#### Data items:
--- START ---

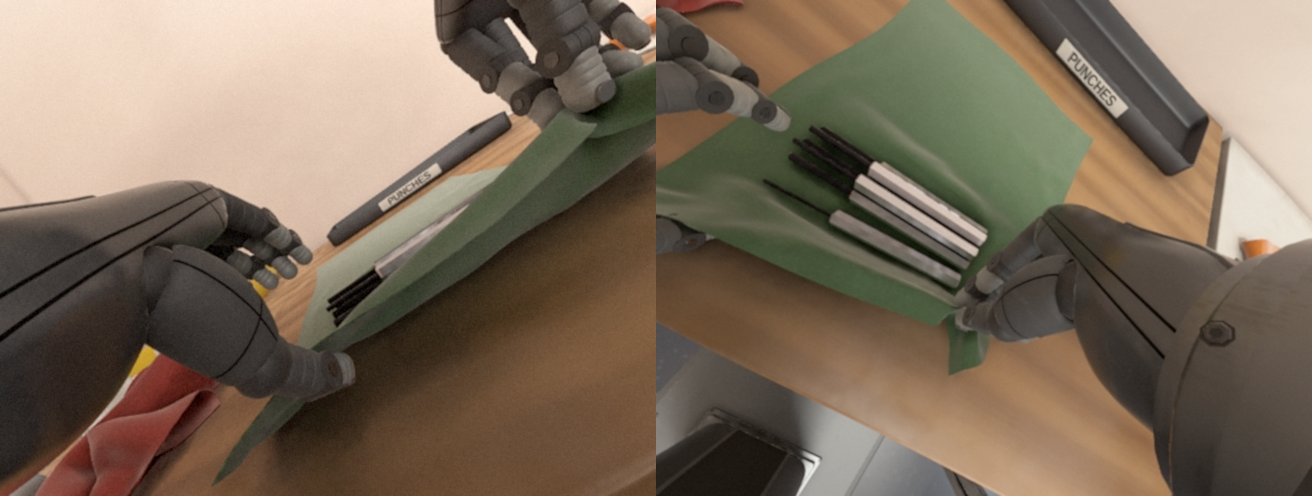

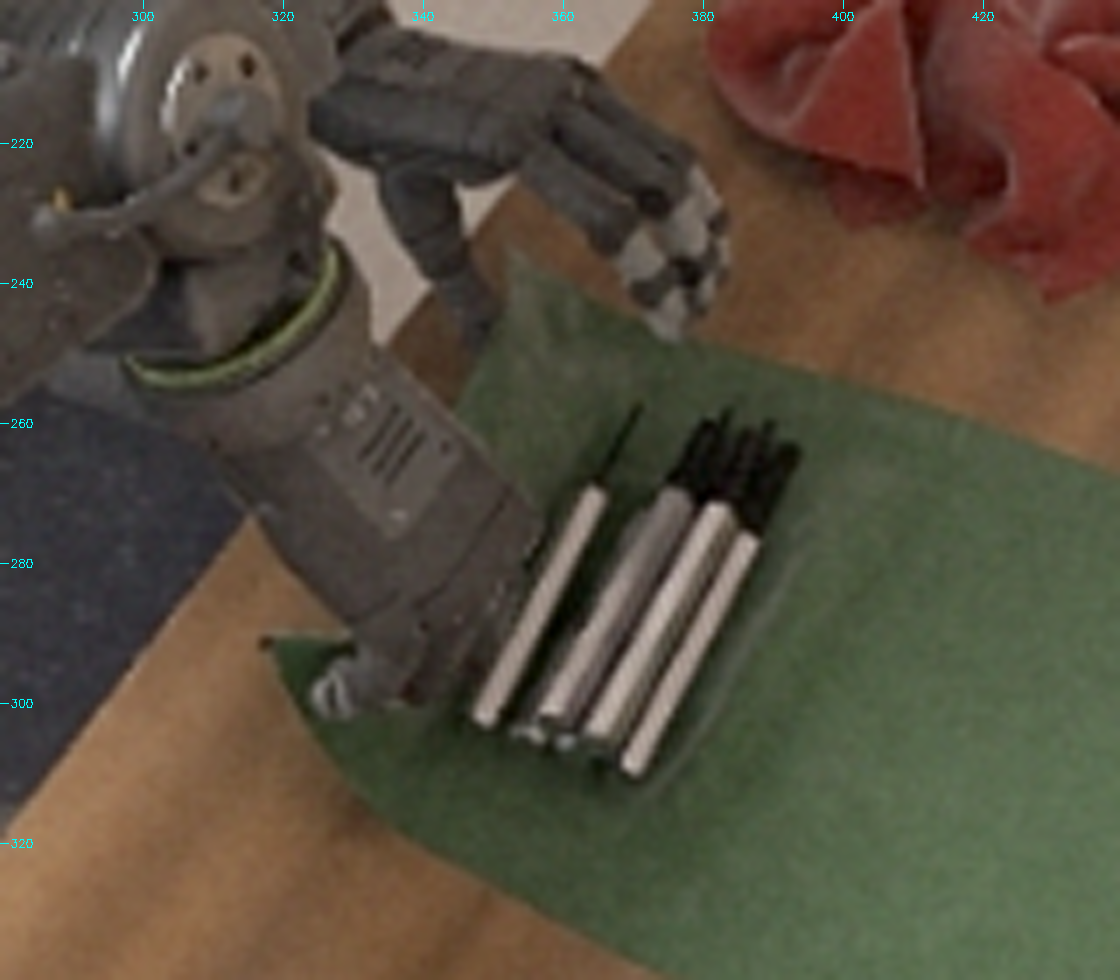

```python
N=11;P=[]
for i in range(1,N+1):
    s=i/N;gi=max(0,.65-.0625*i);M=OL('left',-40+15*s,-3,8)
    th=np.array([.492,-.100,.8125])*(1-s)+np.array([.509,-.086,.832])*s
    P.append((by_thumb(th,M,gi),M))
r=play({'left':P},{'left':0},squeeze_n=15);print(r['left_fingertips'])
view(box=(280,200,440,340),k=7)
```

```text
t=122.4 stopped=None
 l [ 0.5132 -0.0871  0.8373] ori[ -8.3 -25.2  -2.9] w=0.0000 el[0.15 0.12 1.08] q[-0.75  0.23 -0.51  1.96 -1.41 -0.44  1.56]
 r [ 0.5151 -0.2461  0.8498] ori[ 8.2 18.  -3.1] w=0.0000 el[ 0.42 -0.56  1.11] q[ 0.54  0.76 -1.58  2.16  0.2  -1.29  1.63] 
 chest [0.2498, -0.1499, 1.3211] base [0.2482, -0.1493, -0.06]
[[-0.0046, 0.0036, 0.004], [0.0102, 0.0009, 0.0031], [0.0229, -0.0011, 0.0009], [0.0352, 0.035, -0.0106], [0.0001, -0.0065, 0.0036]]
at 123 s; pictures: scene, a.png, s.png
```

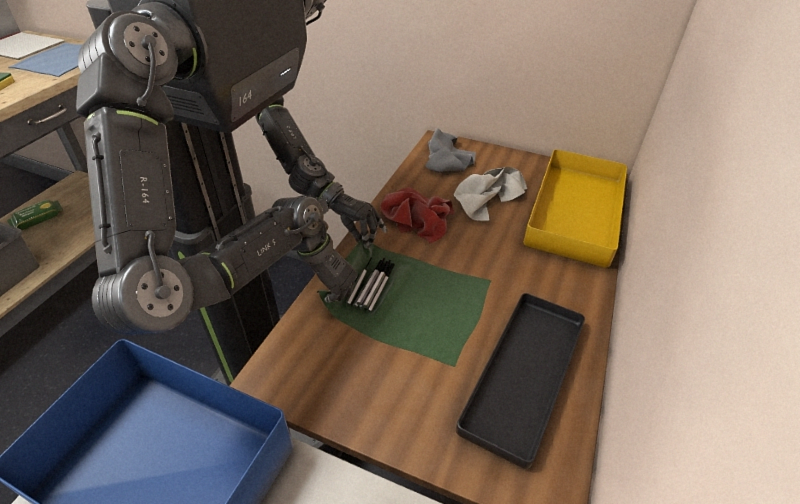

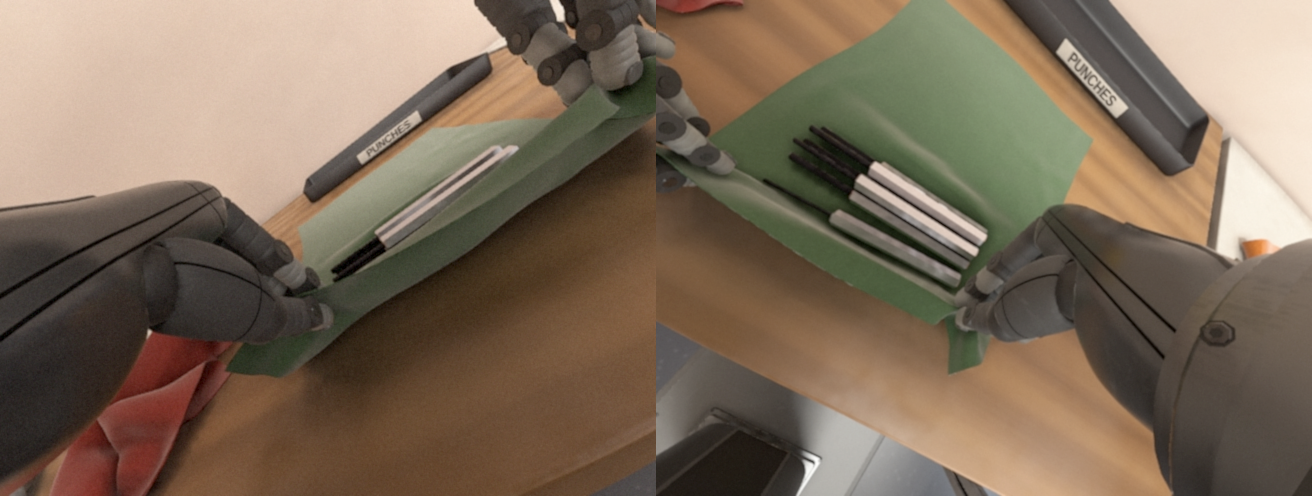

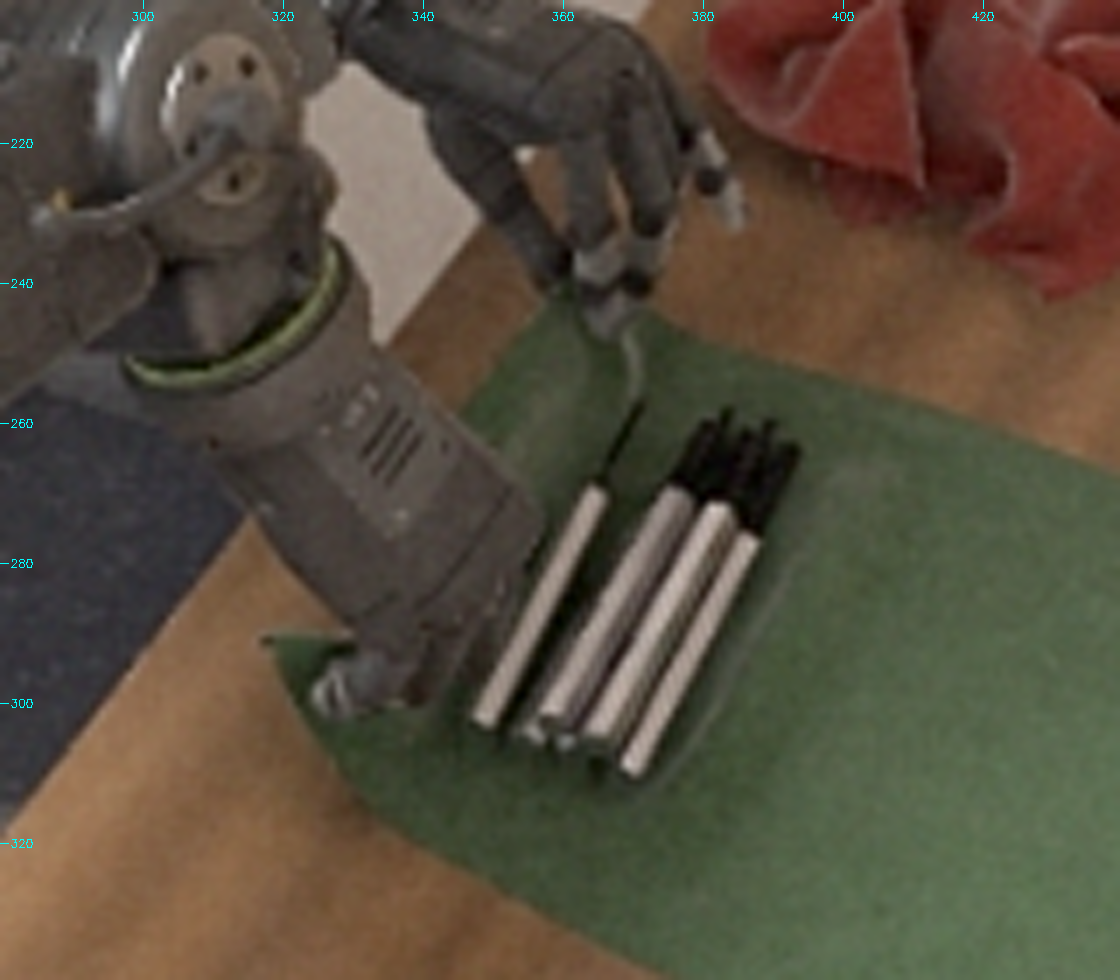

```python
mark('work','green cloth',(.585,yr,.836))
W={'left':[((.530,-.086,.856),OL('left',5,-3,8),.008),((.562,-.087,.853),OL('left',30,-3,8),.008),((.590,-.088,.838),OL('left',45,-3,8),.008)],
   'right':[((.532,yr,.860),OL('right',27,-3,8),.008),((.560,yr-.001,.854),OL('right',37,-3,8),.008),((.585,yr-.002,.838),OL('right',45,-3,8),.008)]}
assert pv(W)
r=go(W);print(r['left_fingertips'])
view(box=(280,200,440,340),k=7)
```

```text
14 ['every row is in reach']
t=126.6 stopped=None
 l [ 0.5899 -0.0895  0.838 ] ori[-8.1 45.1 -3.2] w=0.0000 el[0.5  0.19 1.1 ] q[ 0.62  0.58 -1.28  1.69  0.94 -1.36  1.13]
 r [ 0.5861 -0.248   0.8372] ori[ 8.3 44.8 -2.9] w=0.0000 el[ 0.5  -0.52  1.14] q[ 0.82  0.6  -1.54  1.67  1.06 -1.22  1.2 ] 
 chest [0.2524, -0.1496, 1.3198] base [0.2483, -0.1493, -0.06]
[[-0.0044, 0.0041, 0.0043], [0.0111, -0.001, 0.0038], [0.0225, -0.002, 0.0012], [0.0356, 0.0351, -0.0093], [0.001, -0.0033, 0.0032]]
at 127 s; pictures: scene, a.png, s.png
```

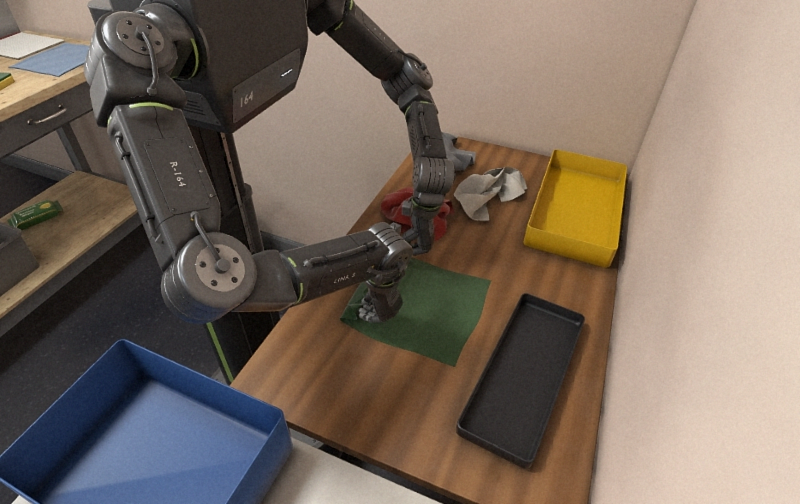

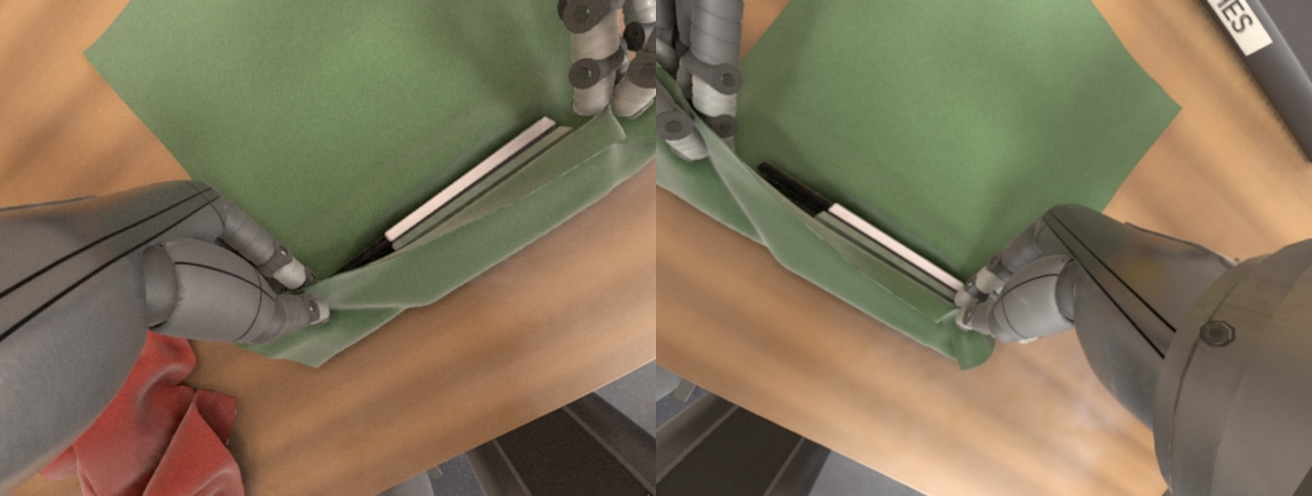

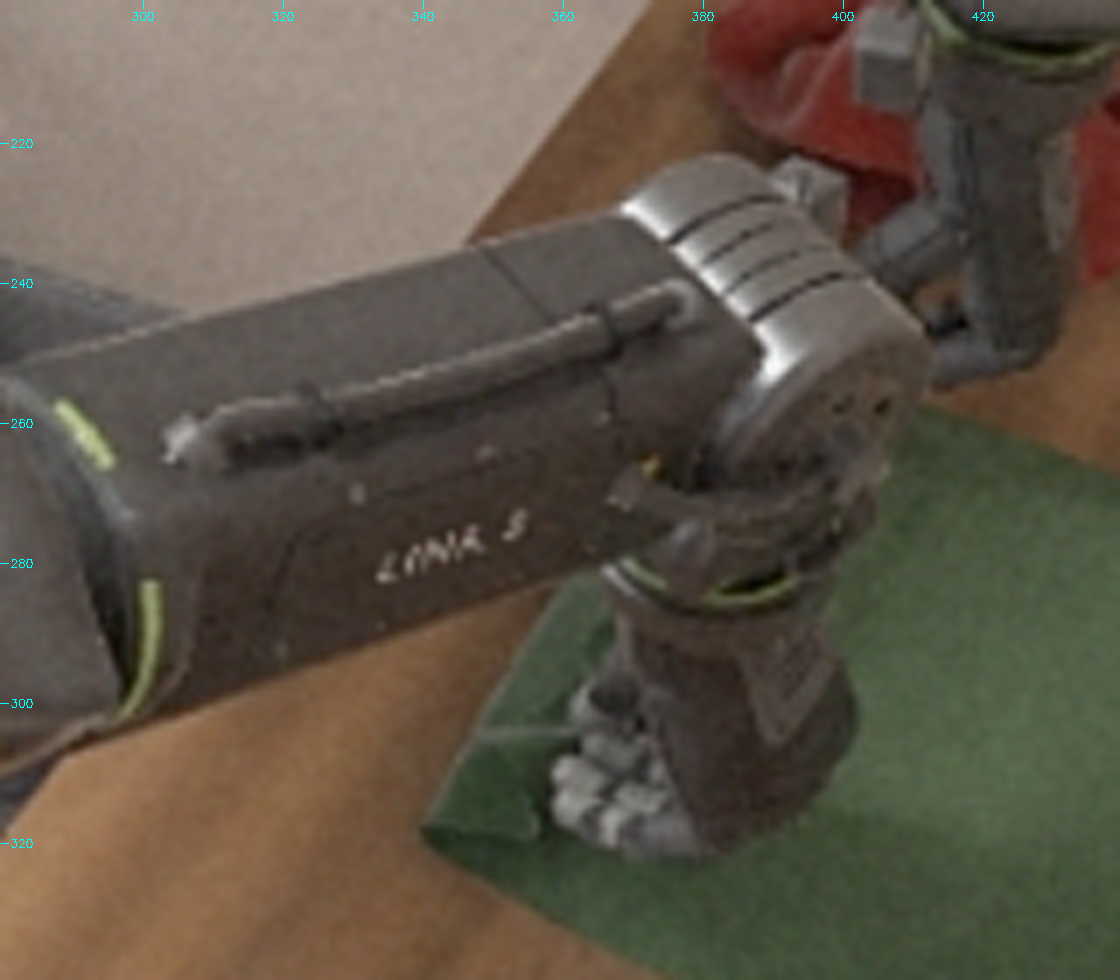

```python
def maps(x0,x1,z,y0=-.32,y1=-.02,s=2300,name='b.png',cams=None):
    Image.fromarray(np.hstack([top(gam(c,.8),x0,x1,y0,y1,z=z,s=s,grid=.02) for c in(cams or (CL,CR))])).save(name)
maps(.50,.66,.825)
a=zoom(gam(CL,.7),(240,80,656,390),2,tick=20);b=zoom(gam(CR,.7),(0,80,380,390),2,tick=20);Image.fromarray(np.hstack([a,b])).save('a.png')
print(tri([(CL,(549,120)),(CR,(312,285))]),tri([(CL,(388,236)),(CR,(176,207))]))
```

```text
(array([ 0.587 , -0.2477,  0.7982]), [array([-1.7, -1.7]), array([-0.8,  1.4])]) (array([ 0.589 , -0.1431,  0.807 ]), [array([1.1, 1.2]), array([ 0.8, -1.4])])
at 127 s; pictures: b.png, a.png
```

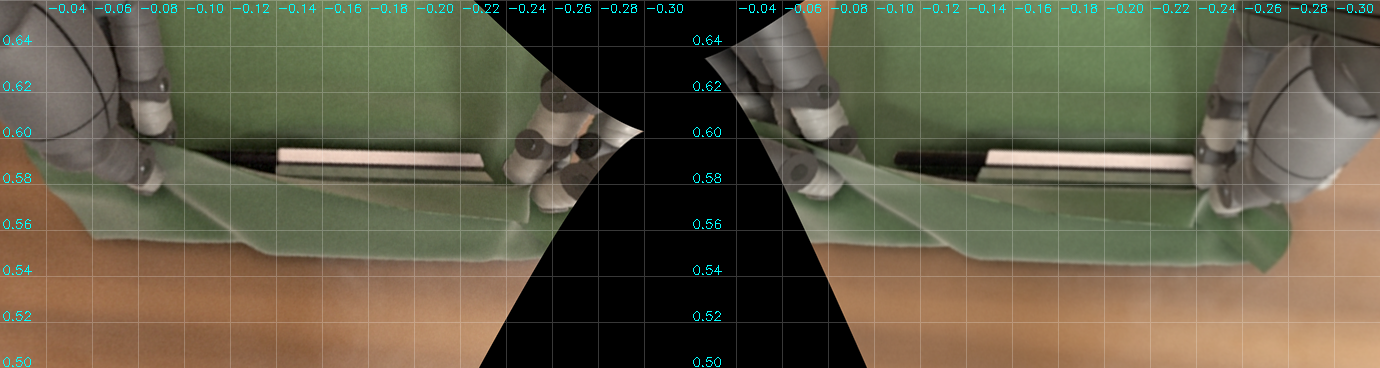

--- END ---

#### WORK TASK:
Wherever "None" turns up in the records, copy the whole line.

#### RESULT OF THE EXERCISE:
t=122.4 stopped=None
t=126.6 stopped=None
def maps(x0,x1,z,y0=-.32,y1=-.02,s=2300,name='b.png',cams=None):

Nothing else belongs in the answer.